Settimana dell'unità. La Comunità di Bose auspica un martirologio comune di tutti
i testimoni cristiani
Oggi si celebra la quinta giornata della Settimana di preghiera per l’unità dei cristiani:
al centro delle riflessioni odierne è il tema delle discriminazioni anti-cristiane.
Proprio la questione delle persecuzioni e del martirio in nome di Cristo è una strada
che si cerca di percorrere nel cammino verso l’unità. Se ne è parlato in un convegno
promosso dalla Comunità ecumenica di Bose.
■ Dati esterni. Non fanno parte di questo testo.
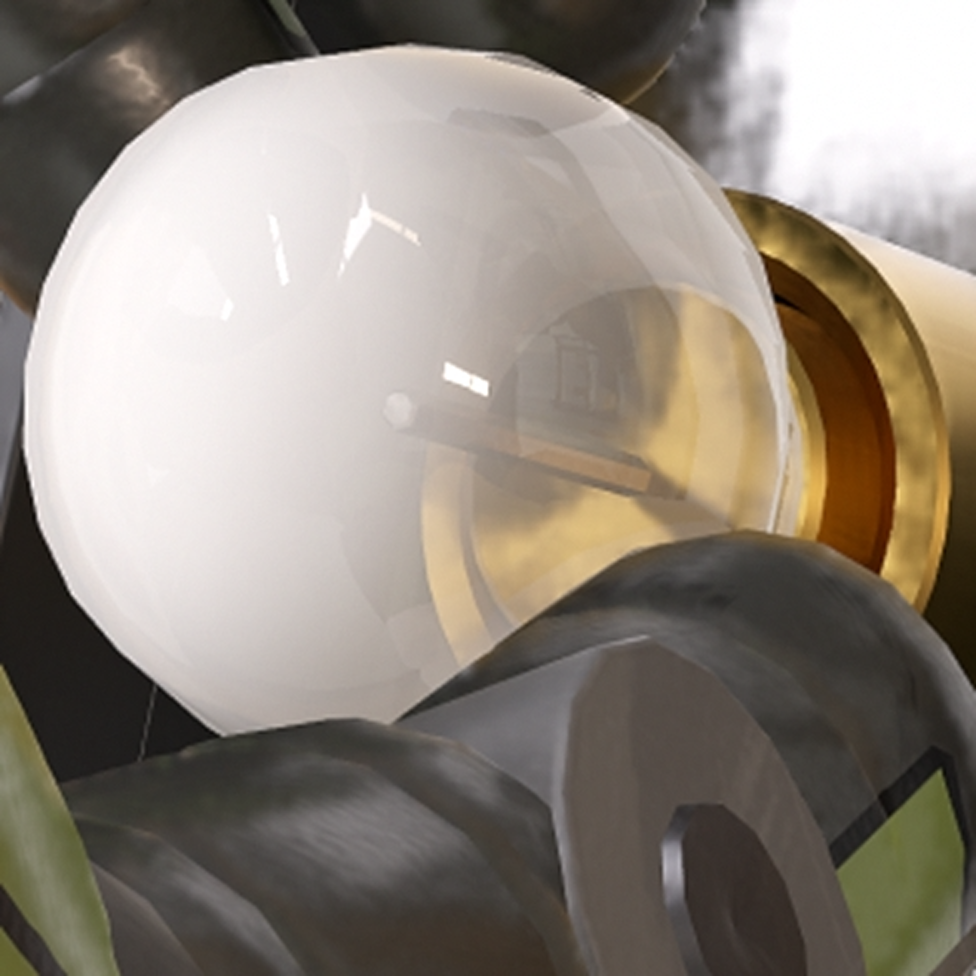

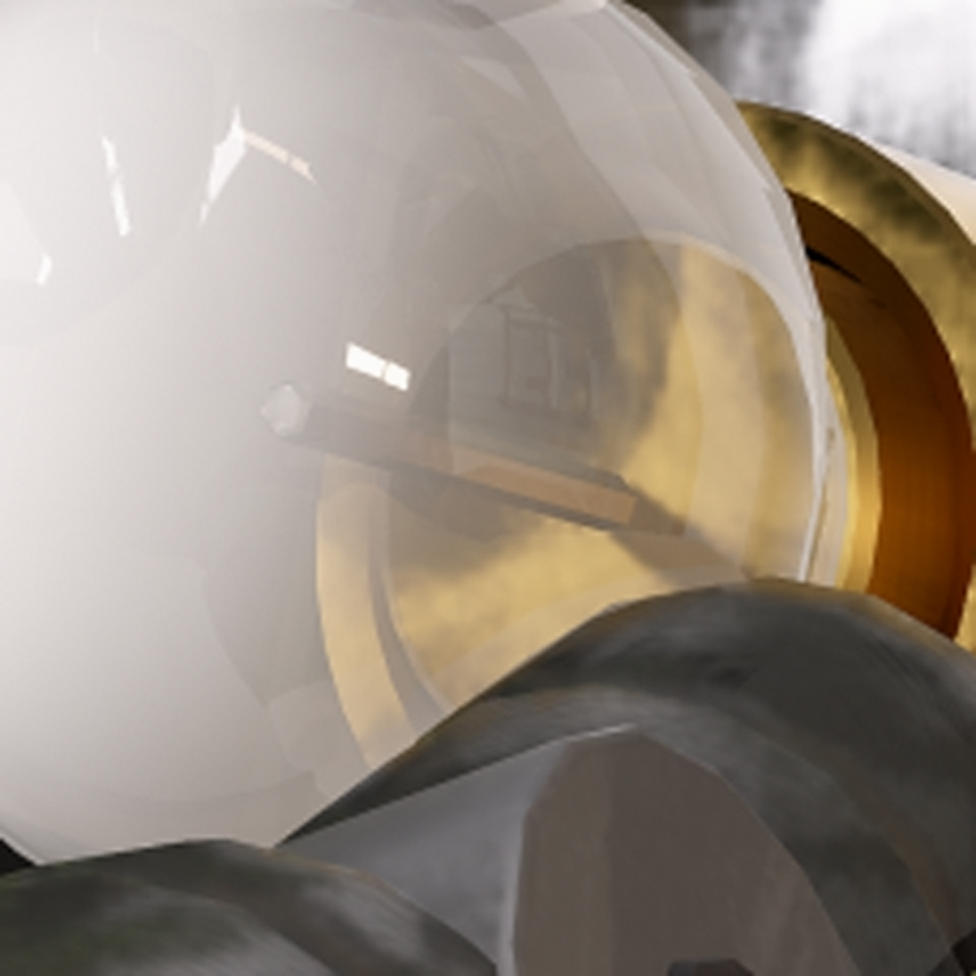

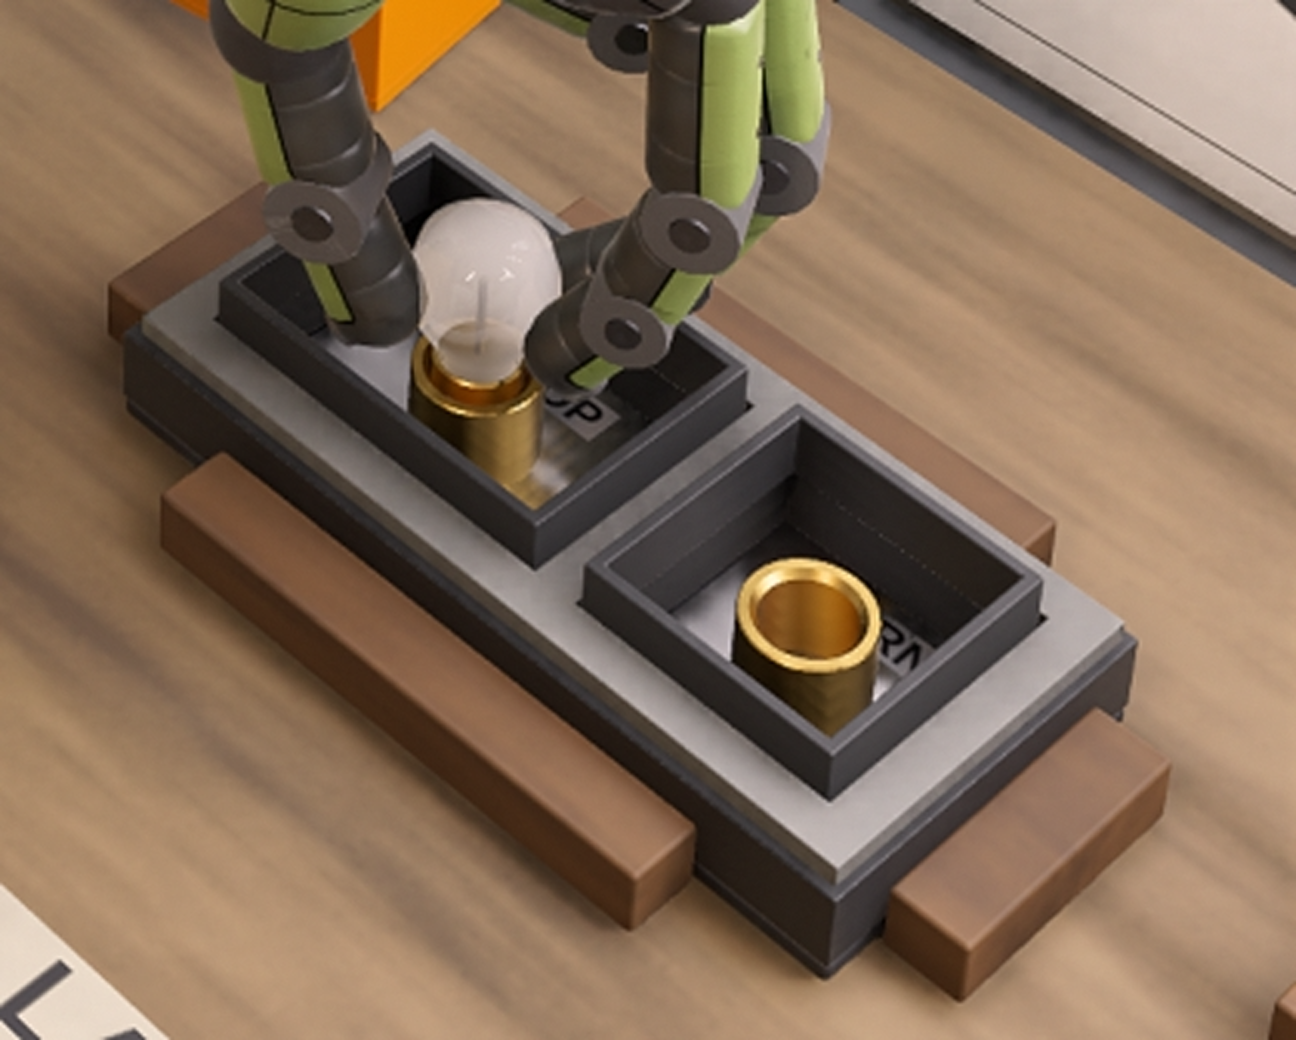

Fabio Colagrande ha intervistato
in proposito Guido Dotti, monaco della Comunità di Bose:
R. –
Oggi, in un periodo in cui conosciamo qua e là delle difficoltà o delle stanchezze
nel cammino ecumenico, è stato importante aver potuto riprendere un cammino sotterraneo
che era stato avviato nelle Chiese, sia dalla Chiesa cattolica - e in particolare
rilanciato dal Vaticano II che invitava a far tesoro delle ricchezze delle altre Chiese,
ma poi più particolarmente dalla Tertio Millennio Adveniente e dall’Ut Unum Sint di
Giovanni Paolo II, che parlavano di questo martirologio comune che già esiste - sia
dal Consiglio Ecumenico delle Chiese, che suggeriva appunto di andare verso una sorta
di libro condiviso di testimoni: un libro che riunisse i cristiani nella testimonianza
di quegli uomini e donne che dando tutta la loro vita, spesso fino alla morte violenta,
hanno narrato di fatto un brano del Vangelo.
D.
– Quindi, testimoni della fede come eredità comune delle Chiese?
R.
– Sì, è qualcosa che singole Chiese locali hanno sperimentato in questi ultimi anni
di grandi sofferenze, di grande martirio. E’ un patrimonio comune, perché colui che
spende la vita per il Vangelo, di fatto narra un Vangelo che non è confessionale,
narra la potenza di Gesù Cristo, che gli dà la forza per questa testimonianza. E quindi
è un appello a riconoscere questi tratti di Cristo, che questi fratelli e sorelle
nella fede ci hanno dato versando il loro sangue.
D.
– Voi, in questo incontro, avete in qualche modo fatto anche un “mea culpa” comune
ecumenico, perché nel documento conclusivo si legge: “Nel discernimento dei testimoni
di Cristo, noi riconosciamo che alcuni hanno sofferto senza sostegno della loro comunità
cristiana o dei loro pastori; inoltre, ci sono coloro, che hanno subìto tormento e
morte per mano di altre comunità cristiane, compresa la nostra”…
R.
– Credo che sia anche uno degli snodi fondamentali dell’ecumenismo. E non vogliamo
che l’ecumenismo si riduca ad un farci un po’ di complimenti. Va fatto quello che
già Papa Giovanni Paolo II chiamava la purificazione della memoria. Va quindi ripercorso
insieme il cammino, a volte anche tragico, in cui questa testimonianza, fino alla
morte, data in nome di Gesù Cristo, era stata inferta o subìta da altri, che a loro
volta erano convinti di operare secondo la volontà di Dio. Quindi, un rileggere insieme
la storia, un riconoscersi colpevoli dei peccati di omissione, cioè di non aver saputo
riconoscere la testimonianza data da un martire e l’averlo lasciato solo nel momento
del martirio.(Montaggio a cura di Maria Brigini)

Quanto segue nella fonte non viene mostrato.